Karen Spärck Jones

Karen Spärck Jones FBA (26 August 1935 – 4 April 2007) was a pioneering British computer scientist responsible for the concept of inverse document frequency, a technology that underlies most modern search engines.[3][4] In 2019, The New York Times published her belated obituary in its series Overlooked,[5][6] calling her "a pioneer of computer science for work combining statistics and linguistics, and an advocate for women in the field."[7] From 2008, to recognize her achievements in the fields of IR and NLP, the Karen Spärck Jones Award is awarded to a new recipient with outstanding research in one or both of her fields.

Karen Spärck Jones
Karen Spärck Jones in 2002
Born(1935-08-26)26 August 1935
Huddersfield, Yorkshire
Died4 April 2007(2007-04-04) (aged 71)
NationalityBritish
Alma materUniversity of Cambridge
Known forwork on information retrieval and natural language processing, in particular her probabilistic model of document and text retrieval
Spouse(s)Roger Needham
AwardsACL Lifetime Achievement Award, BCS Lovelace Medal, ACM-AAAI Allen Newell Award, ACM SIGIR Salton Award, American Society for Information Science and Technology's Award of Merit
Scientific career
FieldsComputer science
InstitutionsUniversity of Cambridge Computer Laboratory
ThesisSynonymy and Semantic Classification (1964[1])
Doctoral advisorRichard Braithwaite[2]
Websiteweb.archive.org/web/20100709040940/http://cl.cam.ac.uk/archive/ksj21

Early life

Karen Ida Boalth Spärck Jones was born in Huddersfield, Yorkshire, England. Her father was Owen Jones, a lecturer in chemistry, and her mother was Ida Spärck, a Norwegian who moved to Britain during World War II leaving on one of the last boats out of Norway after the German invasion in 1940. Spärck Jones was educated at a grammar school in Huddersfield and then from 1953 to 1956 at Girton College, Cambridge, studying history, with an additional final year in Moral Sciences (philosophy). She briefly became a school teacher, before moving into computer science.

Career

Spärck Jones worked at the Cambridge Language Research Unit from the late 1950s,[8] then at Cambridge University Computer Laboratory from 1974 until her retirement in 2002. From 1999 she was holding the post of Professor of Computers and Information.[2] Prior to 1999 she was employed on a series of short-term contracts.[7] She continued to work in the Computer Laboratory until shortly before her death.

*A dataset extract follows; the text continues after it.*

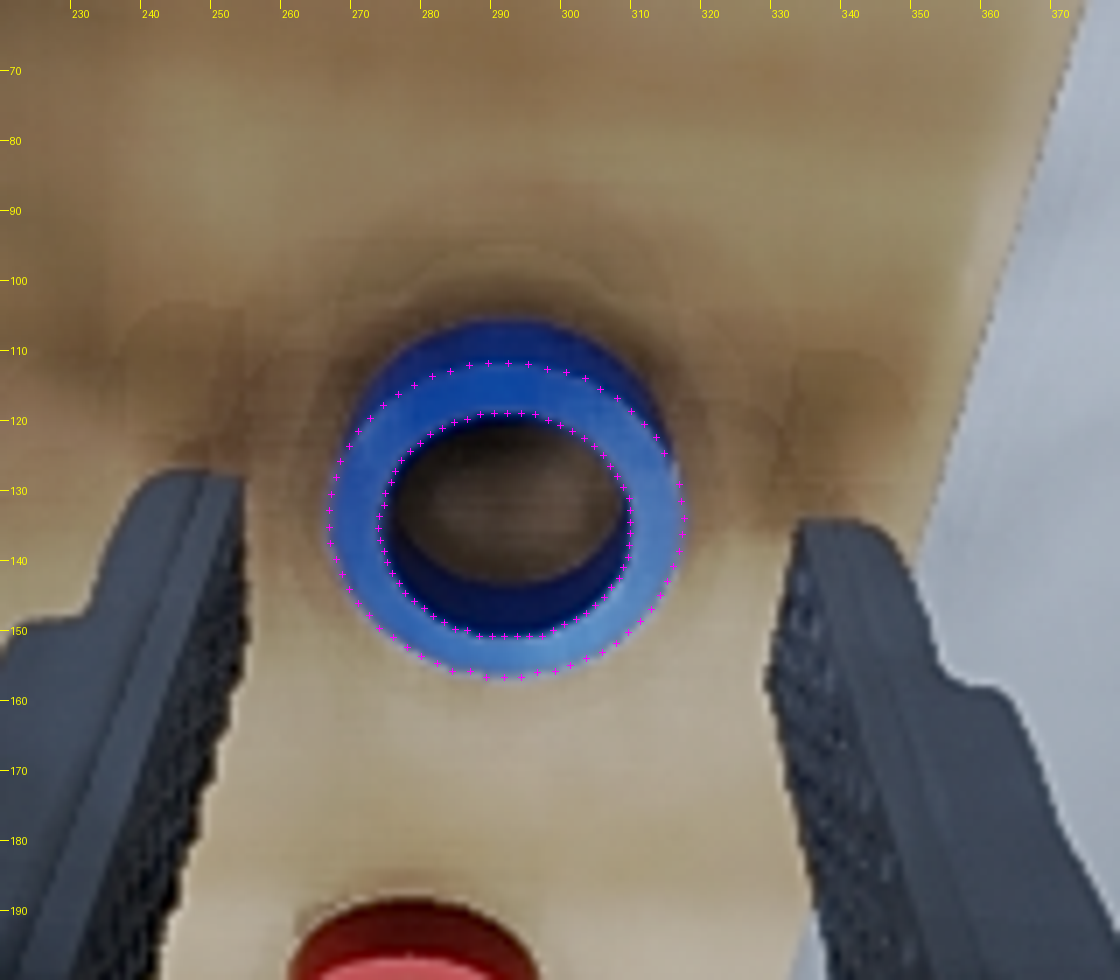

Her main research interests, since the late 1950s, were natural language processing and information retrieval.[9][10] One of her most important contributions was the concept of inverse document frequency (IDF) weighting in information retrieval, which she introduced in a 1972 paper.[9][11] IDF is used in most search engines today, usually as part of the tf-idf weighting scheme.[12]

In 1982 she became involved in the Alvey Programme.[7]

An annual British Computer Society Karen Spärck Jones lecture is named in her honour.[13]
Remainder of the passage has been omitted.